Griffierecht en proceskosten
4.5.
Gelet op het voorgaande acht het Hof geen termen aanwezig voor het vergoeden van het griffierecht aan belanghebbende dan wel voor een veroordeling van de Inspecteur in de kosten die belanghebbende in verband met de behandeling van het (hoger) beroep heeft moeten maken.

5.Beslissing

Het Hof:
- verklaart het hoger beroep ongegrond;
- bevestigt de uitspraak van het Gerecht.
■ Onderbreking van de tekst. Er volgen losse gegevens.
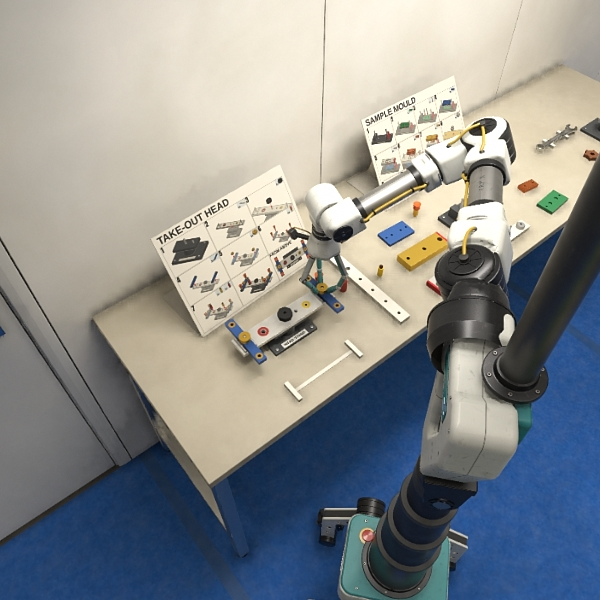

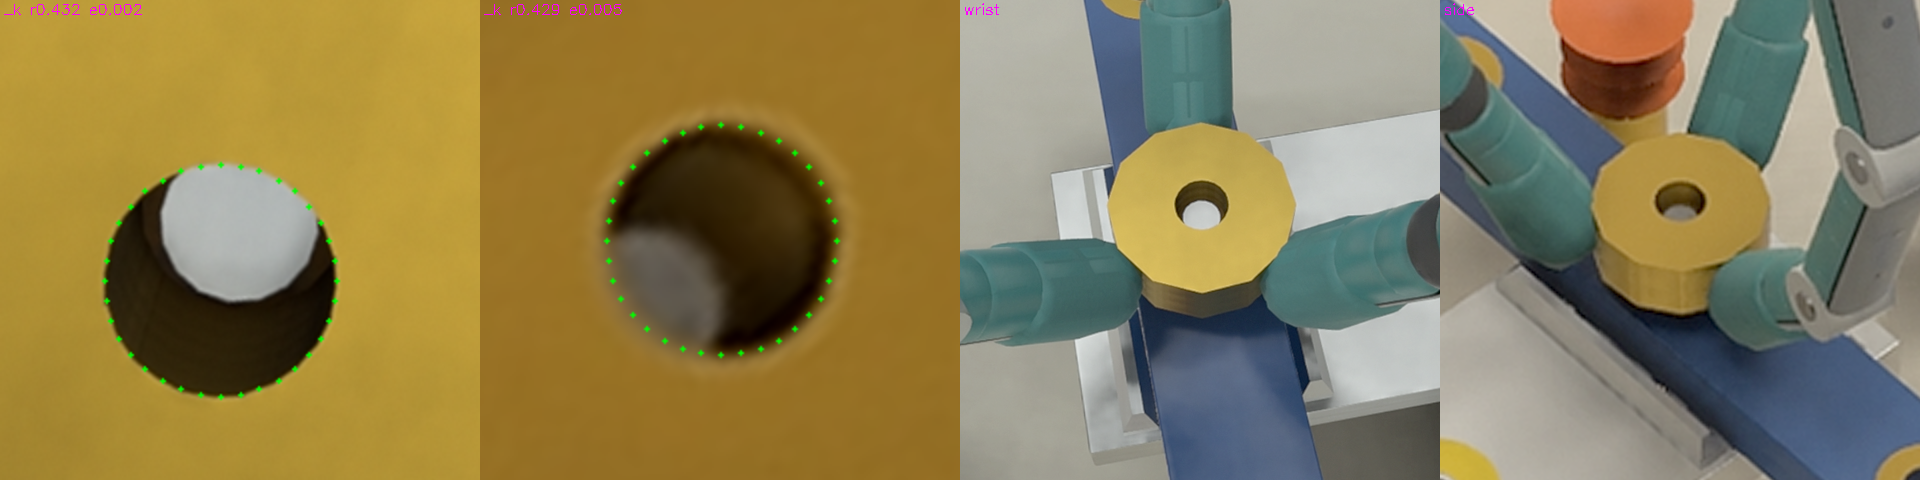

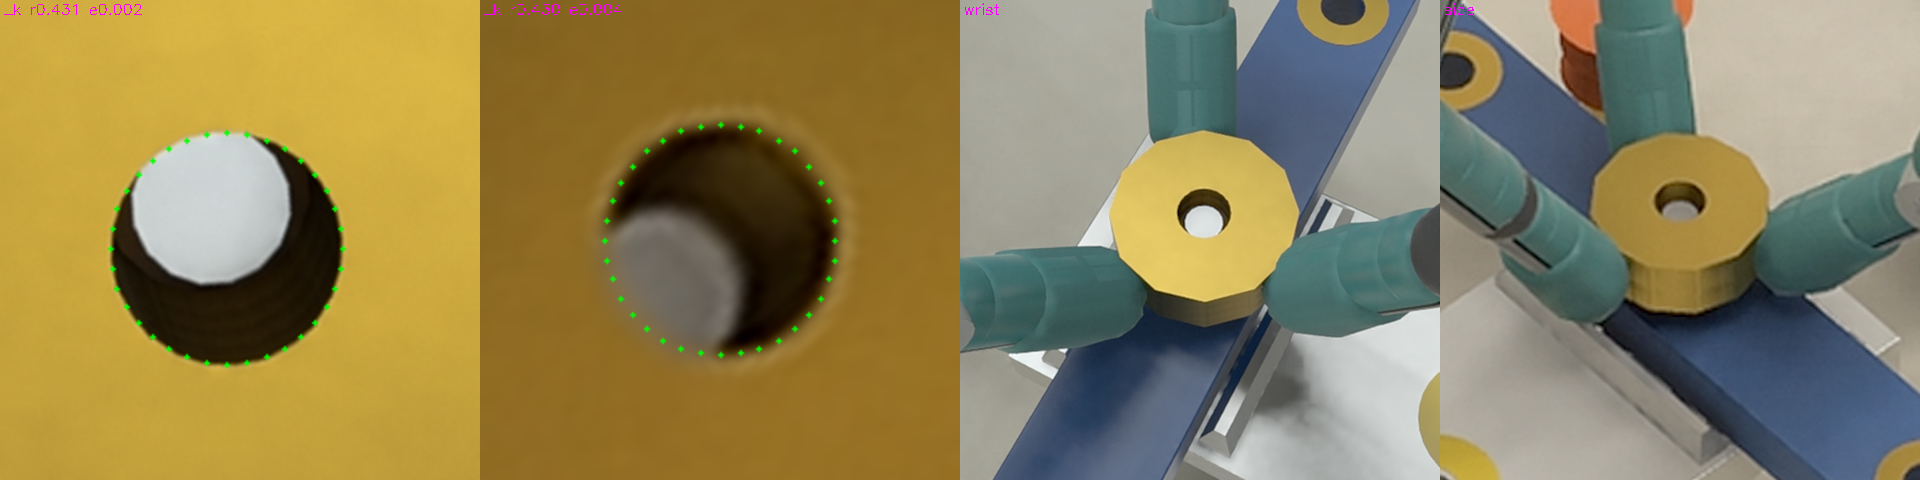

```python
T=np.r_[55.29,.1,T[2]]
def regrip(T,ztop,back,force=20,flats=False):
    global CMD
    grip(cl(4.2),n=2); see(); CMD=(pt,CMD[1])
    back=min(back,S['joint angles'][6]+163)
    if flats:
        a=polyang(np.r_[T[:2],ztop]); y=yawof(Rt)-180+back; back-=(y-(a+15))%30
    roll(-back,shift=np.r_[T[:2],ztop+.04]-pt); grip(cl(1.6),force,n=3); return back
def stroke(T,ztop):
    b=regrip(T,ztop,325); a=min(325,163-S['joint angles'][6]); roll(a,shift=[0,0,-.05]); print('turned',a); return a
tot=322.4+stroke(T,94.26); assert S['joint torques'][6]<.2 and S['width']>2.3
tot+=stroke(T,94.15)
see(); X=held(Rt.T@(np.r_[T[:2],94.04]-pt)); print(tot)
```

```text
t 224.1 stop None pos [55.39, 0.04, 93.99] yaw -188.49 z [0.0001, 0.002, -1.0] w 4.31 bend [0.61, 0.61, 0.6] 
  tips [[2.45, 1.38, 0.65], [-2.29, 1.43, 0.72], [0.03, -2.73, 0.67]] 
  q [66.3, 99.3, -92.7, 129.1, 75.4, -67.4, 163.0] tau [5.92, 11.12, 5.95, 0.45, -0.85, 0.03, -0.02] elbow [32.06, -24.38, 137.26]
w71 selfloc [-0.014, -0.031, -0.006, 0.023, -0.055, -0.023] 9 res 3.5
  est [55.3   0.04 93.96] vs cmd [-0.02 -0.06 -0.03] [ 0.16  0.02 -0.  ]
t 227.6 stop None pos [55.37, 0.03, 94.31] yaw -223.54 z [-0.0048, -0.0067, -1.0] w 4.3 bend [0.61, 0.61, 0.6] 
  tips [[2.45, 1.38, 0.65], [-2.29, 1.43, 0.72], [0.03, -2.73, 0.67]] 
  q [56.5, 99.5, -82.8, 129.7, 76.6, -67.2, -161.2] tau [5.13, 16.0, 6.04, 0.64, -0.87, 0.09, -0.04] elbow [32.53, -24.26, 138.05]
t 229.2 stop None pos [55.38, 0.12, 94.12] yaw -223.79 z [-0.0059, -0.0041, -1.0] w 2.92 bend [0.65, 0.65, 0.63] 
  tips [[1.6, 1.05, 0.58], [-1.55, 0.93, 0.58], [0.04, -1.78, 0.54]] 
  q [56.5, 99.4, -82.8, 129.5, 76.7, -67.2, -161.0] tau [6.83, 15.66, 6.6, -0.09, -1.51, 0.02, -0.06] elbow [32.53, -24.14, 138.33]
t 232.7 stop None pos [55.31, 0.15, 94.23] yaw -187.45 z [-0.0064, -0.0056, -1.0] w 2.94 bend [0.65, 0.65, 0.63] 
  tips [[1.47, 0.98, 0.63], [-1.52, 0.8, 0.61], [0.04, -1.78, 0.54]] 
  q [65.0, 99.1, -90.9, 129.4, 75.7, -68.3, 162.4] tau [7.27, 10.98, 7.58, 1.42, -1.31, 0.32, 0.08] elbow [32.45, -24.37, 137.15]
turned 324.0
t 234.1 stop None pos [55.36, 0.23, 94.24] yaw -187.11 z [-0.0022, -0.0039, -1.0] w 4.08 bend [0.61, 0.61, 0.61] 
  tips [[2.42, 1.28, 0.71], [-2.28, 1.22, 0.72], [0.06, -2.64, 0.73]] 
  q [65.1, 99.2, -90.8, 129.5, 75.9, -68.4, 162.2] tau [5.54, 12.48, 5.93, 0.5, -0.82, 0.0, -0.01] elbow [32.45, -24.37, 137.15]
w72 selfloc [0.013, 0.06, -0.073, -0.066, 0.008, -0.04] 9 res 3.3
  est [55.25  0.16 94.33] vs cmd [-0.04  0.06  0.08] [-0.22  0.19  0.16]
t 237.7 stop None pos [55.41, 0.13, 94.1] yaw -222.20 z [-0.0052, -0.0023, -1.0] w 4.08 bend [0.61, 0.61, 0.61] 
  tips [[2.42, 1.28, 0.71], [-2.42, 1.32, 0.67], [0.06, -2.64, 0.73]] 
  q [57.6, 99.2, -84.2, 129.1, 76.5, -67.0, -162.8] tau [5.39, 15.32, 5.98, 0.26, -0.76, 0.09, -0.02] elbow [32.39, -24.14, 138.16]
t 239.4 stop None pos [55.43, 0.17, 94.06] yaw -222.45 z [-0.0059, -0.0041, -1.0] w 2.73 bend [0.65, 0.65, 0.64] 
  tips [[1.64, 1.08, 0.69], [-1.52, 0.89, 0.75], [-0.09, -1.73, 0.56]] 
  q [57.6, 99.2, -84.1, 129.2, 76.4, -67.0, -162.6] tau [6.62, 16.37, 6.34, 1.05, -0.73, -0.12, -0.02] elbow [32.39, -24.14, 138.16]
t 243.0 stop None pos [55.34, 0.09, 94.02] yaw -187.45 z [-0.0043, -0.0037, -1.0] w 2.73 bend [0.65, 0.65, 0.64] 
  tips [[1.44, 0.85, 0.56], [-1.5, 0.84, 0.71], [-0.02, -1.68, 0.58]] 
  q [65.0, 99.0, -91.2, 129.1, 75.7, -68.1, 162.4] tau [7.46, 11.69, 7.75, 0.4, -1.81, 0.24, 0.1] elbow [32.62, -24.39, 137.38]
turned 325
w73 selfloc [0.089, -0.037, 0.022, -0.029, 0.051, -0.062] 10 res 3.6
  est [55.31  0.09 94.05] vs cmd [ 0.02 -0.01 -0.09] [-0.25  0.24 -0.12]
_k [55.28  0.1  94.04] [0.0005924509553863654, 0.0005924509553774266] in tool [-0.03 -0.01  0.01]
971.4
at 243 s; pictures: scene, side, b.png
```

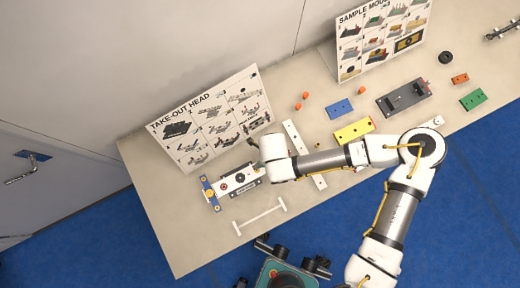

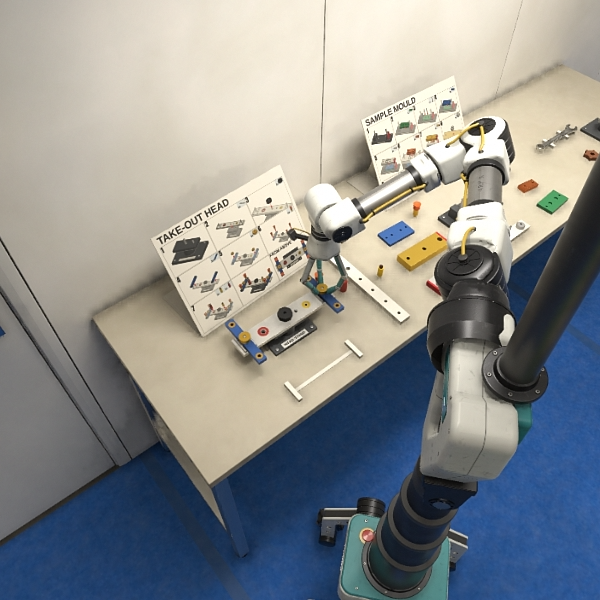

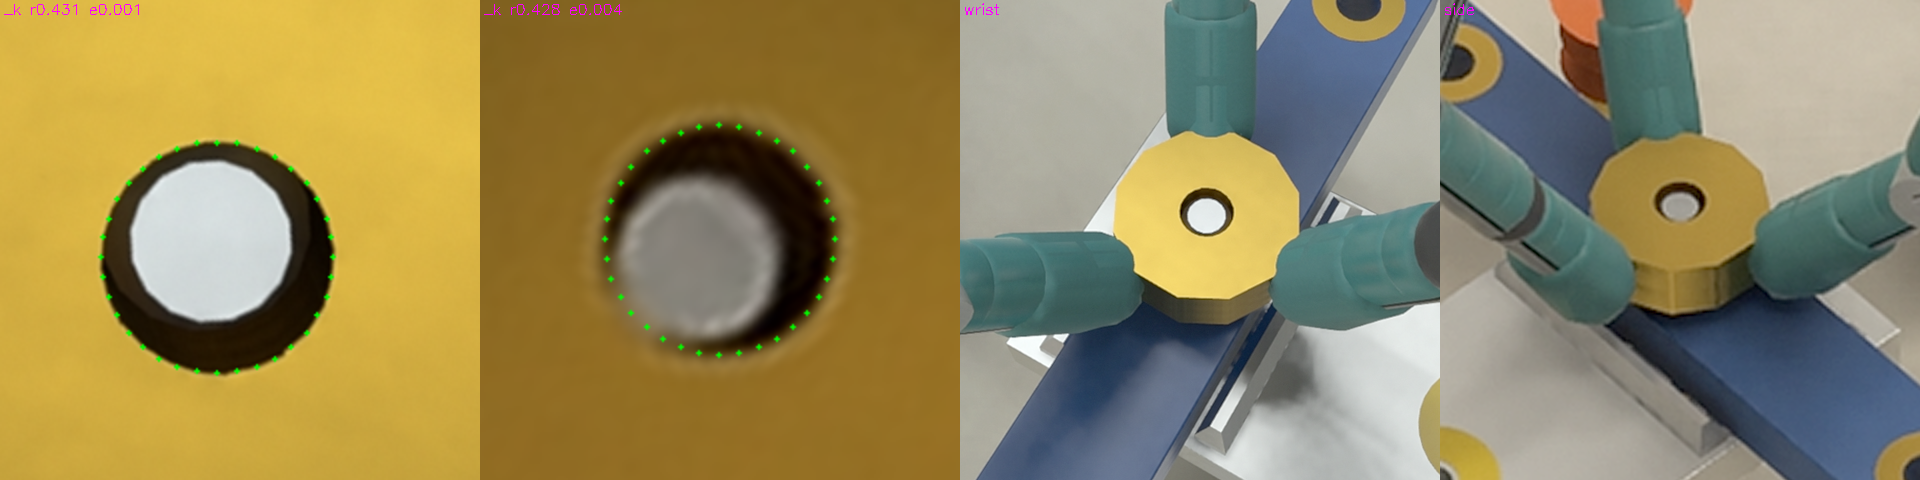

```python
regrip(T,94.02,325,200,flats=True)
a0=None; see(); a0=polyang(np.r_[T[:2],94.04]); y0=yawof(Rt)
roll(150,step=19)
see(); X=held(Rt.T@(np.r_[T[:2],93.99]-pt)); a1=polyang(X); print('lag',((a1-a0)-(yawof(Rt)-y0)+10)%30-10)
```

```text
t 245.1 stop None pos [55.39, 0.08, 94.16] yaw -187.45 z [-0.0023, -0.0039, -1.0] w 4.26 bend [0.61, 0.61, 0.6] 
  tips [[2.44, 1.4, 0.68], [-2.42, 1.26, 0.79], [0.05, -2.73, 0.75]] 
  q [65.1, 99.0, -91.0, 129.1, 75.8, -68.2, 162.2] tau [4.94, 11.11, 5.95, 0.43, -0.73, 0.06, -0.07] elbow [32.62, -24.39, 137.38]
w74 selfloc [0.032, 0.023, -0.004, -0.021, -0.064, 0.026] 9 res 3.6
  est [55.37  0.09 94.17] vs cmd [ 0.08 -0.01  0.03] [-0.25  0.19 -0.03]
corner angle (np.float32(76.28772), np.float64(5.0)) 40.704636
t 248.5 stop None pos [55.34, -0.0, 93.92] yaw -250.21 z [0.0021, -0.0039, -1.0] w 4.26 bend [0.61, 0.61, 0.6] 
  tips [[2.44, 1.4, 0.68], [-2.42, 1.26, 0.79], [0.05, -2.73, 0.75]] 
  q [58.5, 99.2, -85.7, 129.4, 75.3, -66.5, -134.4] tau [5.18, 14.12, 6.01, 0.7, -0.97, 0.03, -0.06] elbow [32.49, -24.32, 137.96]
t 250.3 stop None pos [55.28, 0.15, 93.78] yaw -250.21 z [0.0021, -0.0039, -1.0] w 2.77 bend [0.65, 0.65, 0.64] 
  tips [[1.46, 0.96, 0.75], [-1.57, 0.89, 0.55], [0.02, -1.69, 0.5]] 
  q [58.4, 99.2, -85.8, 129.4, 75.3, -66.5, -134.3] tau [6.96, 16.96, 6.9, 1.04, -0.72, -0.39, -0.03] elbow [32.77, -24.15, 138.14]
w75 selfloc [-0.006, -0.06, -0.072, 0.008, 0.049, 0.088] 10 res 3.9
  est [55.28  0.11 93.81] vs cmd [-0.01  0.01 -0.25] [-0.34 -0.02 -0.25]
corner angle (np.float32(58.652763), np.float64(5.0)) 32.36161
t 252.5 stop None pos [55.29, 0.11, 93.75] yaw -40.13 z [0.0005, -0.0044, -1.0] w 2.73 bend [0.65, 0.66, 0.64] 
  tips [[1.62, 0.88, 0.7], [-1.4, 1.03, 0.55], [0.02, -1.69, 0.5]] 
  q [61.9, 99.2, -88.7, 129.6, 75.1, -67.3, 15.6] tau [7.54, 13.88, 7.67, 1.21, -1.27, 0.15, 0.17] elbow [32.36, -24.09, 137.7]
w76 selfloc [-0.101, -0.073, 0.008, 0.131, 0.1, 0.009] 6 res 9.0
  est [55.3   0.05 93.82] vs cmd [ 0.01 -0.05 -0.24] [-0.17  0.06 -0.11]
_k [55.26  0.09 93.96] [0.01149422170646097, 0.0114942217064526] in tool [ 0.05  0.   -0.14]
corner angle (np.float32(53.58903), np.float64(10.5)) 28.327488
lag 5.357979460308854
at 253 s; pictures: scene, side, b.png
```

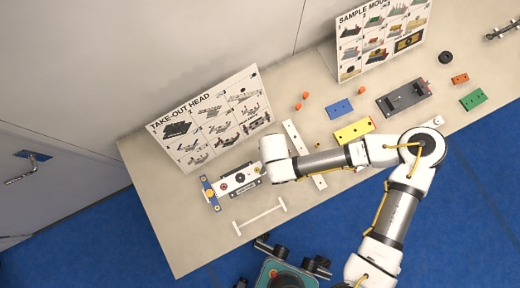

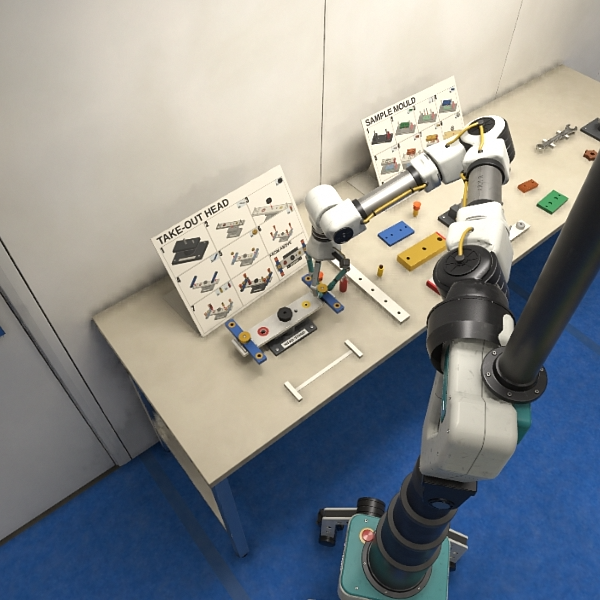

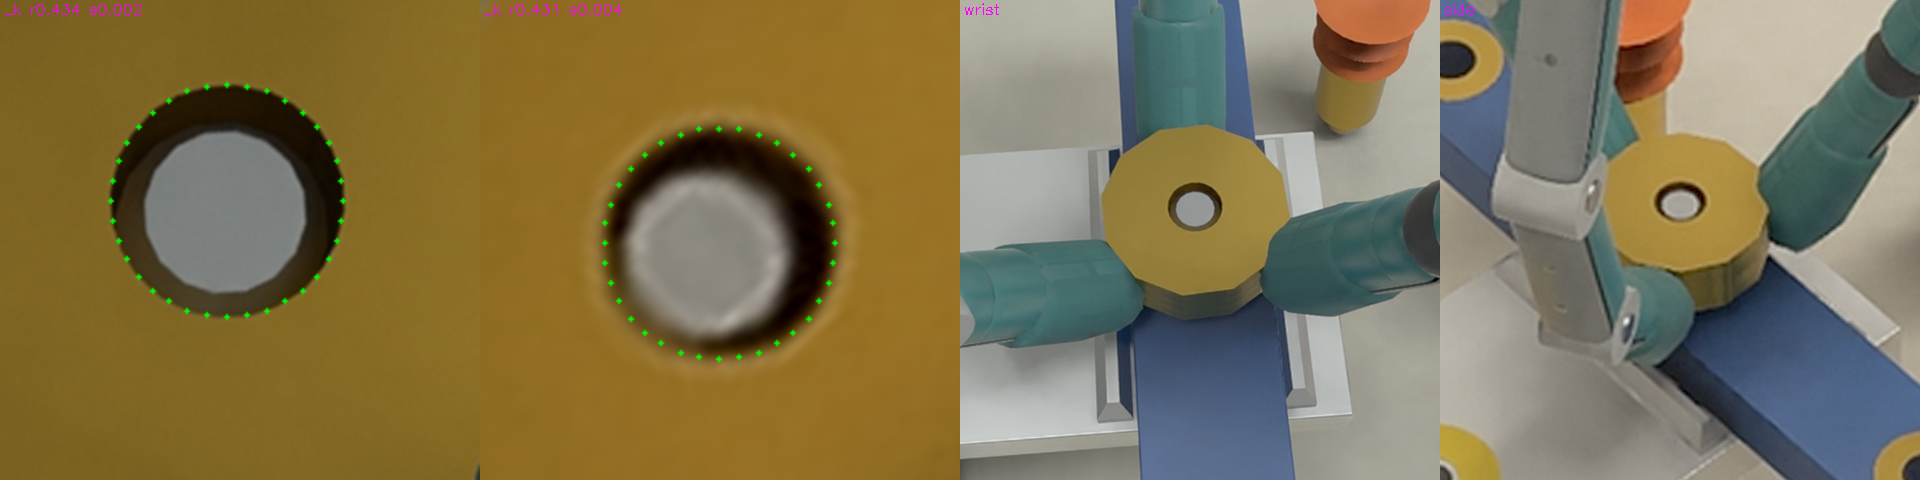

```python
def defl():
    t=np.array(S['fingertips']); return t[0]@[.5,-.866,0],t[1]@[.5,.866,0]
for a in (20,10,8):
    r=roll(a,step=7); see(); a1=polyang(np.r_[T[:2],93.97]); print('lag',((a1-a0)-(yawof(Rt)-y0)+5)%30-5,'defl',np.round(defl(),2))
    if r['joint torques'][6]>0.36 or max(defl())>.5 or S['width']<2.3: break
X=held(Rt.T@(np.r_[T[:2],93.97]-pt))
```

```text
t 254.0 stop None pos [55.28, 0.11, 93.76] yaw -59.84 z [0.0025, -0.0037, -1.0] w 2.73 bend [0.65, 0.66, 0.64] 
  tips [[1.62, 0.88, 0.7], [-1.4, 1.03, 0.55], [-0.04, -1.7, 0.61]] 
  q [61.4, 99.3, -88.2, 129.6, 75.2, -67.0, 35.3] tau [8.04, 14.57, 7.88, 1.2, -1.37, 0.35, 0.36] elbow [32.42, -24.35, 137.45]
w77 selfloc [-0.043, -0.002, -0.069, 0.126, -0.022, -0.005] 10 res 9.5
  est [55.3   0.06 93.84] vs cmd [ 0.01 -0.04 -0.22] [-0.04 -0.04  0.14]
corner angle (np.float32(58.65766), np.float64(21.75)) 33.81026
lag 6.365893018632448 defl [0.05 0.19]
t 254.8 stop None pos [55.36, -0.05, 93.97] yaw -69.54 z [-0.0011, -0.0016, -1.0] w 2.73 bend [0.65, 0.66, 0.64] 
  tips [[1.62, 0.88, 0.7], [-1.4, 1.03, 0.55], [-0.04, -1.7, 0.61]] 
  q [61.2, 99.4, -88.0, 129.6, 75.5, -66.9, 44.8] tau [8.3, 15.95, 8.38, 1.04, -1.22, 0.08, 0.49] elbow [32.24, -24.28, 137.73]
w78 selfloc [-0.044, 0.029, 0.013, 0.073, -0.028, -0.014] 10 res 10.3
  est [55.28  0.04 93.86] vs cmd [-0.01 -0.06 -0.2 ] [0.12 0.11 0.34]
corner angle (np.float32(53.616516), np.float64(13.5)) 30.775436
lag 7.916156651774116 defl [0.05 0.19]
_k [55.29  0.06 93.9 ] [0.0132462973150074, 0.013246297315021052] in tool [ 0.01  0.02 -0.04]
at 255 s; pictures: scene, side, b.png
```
Aldus gedaan door mr. M.J. Leijdekker, voorzitter, mr. J .Snitker en mr. drs. P.A.M. Pijnenburg, leden, in tegenwoordigheid van M.M.M. Faro MSc als griffier. De beslissing is op 10 februari 2021 in het openbaar uitgesproken.
Afschriften zijn per post/per e-mail op ………………………… aan partijen verzonden.
Het aanwenden van een rechtsmiddel:
Tegen deze uitspraak kunnen beide partijen binnen twee maanden na dagtekening van het afschrift van de uitspraak van het Gemeenschappelijk Hof beroep in cassatie instellen bij de Hoge Raad der Nederlanden (belastingkamer), Postbus 20303, 2500 EH Den Haag.
Partijen hebben ook de mogelijkheid hun beroepschrift in te dienen bij de griffie van het Gerecht in Eerste aanleg dat de zaak in eerste aanleg heeft behandeld. De datum van binnenkomst bij de griffie van het lokale Gerecht in Eerste aanleg is in dat geval bepalend voor de vraag of het beroep tijdig is ingesteld bij de Hoge Raad der Nederlanden.
U wordt verzocht bij het indienen van het beroepschrift het volgende in acht te nemen:
1. leg bij het beroepschrift een afschrift over van deze uitspraak;
2 onderteken het beroepschrift en vermeld het volgende:
a. de naam en het adres van de indiener;
b. de dagtekening;
c. waartegen u in beroep komt;
d. waarom u het daar niet mee eens bent (de gronden van het beroep).
In het cassatieberoepschrift kan de Hoge Raad verzocht worden om de wederpartij te veroordelen in de proceskosten.
Voor het instellen van beroep in cassatie is griffierecht verschuldigd. Na het instellen van beroep in cassatie ontvangt de indiener een nota griffierecht van de griffier van de Hoge Raad.
Toelichting op de rechtsmiddelenverwijzing
Per 15 april 2020 is digitaal procederen bij de Hoge Raad opengesteld en in veel gevallen verplicht (zie daarover www.hogeraad.nl). Daarvoor is echter een geschikt inlogmiddel nodig. Niet in Nederland wonende of gevestigde partijen of professionele gemachtigden hebben in beginsel geen geschikt inlogmiddel en kunnen daarom niet inloggen in het desbetreffende webportaal. Zij kunnen, zolang zij niet over een geschikt inlogmiddel kunnen beschikken, per post procederen, zoals hiervoor vermeld.